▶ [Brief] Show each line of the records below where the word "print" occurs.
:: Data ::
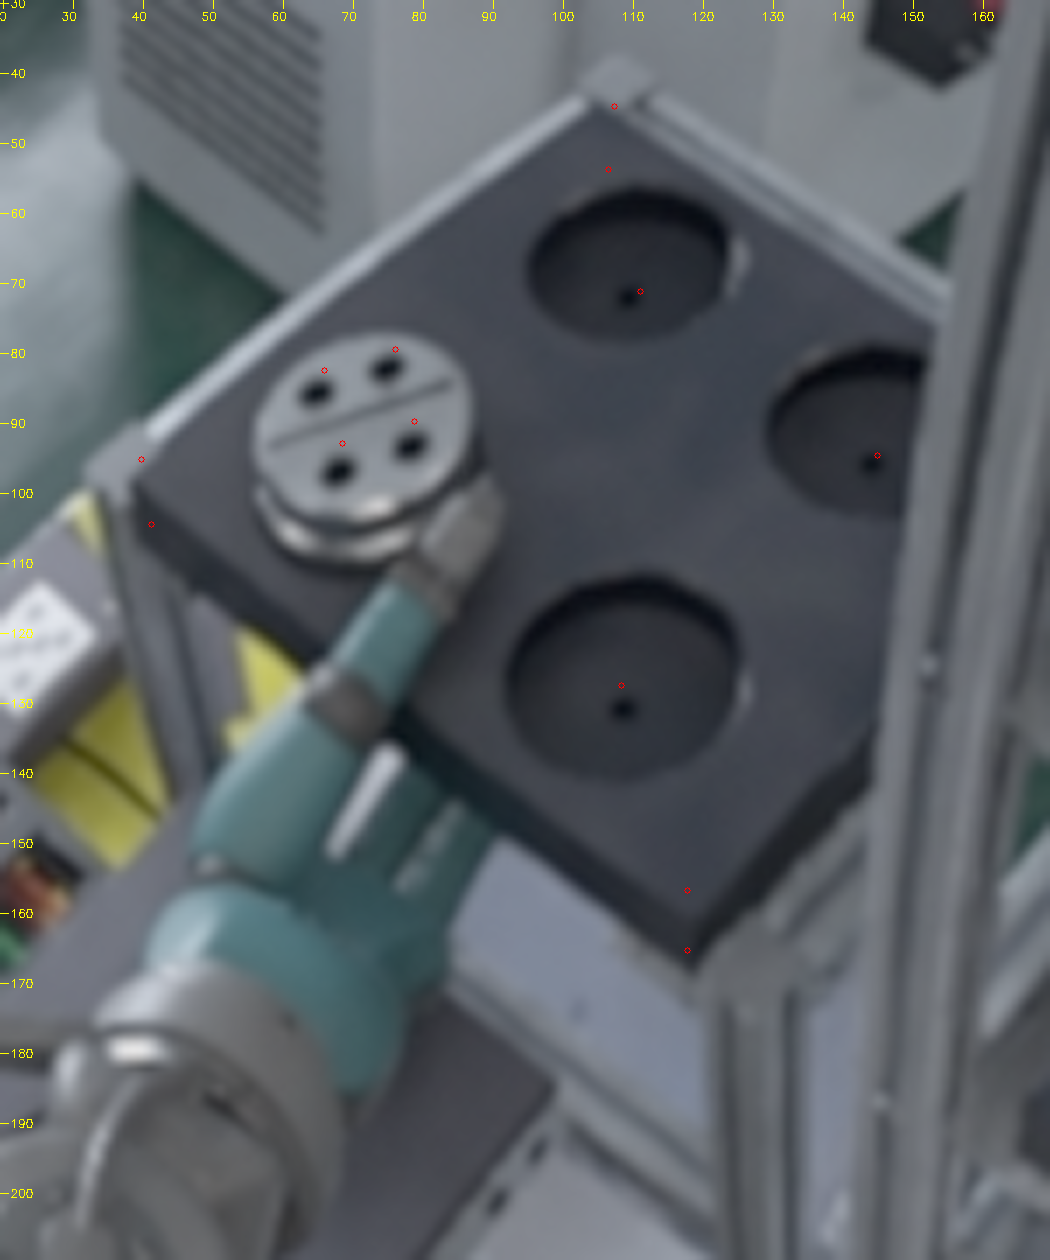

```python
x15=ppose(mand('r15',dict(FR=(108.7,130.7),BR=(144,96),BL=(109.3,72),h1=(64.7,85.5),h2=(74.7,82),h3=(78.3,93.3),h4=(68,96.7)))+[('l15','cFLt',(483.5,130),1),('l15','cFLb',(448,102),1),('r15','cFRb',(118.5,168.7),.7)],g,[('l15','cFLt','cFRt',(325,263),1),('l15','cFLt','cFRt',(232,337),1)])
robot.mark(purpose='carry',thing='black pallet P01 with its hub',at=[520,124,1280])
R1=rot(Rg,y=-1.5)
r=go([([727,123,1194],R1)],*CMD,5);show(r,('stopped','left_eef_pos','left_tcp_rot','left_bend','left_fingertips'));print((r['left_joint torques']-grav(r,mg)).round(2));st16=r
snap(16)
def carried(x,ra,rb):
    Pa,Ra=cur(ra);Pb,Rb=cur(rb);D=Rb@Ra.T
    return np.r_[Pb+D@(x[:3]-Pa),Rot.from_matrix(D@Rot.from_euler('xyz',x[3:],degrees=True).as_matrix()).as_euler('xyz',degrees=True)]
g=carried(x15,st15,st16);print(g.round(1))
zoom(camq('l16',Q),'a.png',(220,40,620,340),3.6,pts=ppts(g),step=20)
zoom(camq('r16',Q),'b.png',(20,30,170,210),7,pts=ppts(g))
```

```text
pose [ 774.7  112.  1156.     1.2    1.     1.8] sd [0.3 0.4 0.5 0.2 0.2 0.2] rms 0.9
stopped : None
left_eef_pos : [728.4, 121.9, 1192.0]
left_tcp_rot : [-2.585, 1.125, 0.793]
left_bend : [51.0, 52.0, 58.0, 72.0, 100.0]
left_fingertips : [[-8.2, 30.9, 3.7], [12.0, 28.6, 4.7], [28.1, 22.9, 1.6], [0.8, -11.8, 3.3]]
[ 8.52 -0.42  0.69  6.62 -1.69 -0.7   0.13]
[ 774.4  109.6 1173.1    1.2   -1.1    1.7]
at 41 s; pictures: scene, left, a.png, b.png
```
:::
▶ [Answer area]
r=go([([727,123,1194],R1)],*CMD,5);show(r,('stopped','left_eef_pos','left_tcp_rot','left_bend','left_fingertips'));print((r['left_joint torques']-grav(r,mg)).round(2));st16=r
g=carried(x15,st15,st16);print(g.round(1))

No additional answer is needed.